If an application throws an AccessDeniedException only when encryption is involved, the cause is almost always a missing kms:Decrypt (or GenerateDataKey) permission on the key policy or the caller's IAM policy — not the data-layer permission.

Choosing the Right Encryption Answer

When a scenario stresses no audit trail needed, simplest, cheapest for S3, the answer is SSE-S3. When it stresses per-key access control, CloudTrail visibility, or compliance, the answer is SSE-KMS with a customer managed key. When it stresses the customer must hold the key material, it is SSE-C or imported key material. For very high request volumes against one bucket, the S3 Bucket Key is the cost-control answer because it dramatically reduces the number of KMS API requests by deriving object keys from a single bucket-level key.

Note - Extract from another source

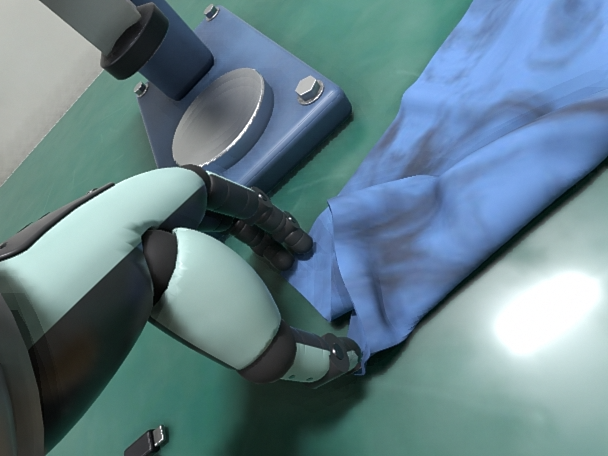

Symmetric vs Asymmetric and Other Key Specs

KMS supports more than the default symmetric key, and the exam expects you to match the spec to the job. Symmetric keys (AES-256) handle the vast majority of encrypt/decrypt and GenerateDataKey work and are the only type eligible for automatic rotation. Asymmetric keys (RSA or elliptic-curve pairs) are for cases where a partner must encrypt with a public key without calling KMS, or for signing and verification (Sign/Verify). HMAC keys generate and verify message authentication codes.

A worked example: to let an external system encrypt data it sends you without granting it KMS access, hand out the public half of an asymmetric KMS key; only your account, holding the private half, can Decrypt. Because asymmetric, HMAC, and imported-material keys cannot auto-rotate, you must rotate them manually by creating a new key and re-pointing the alias.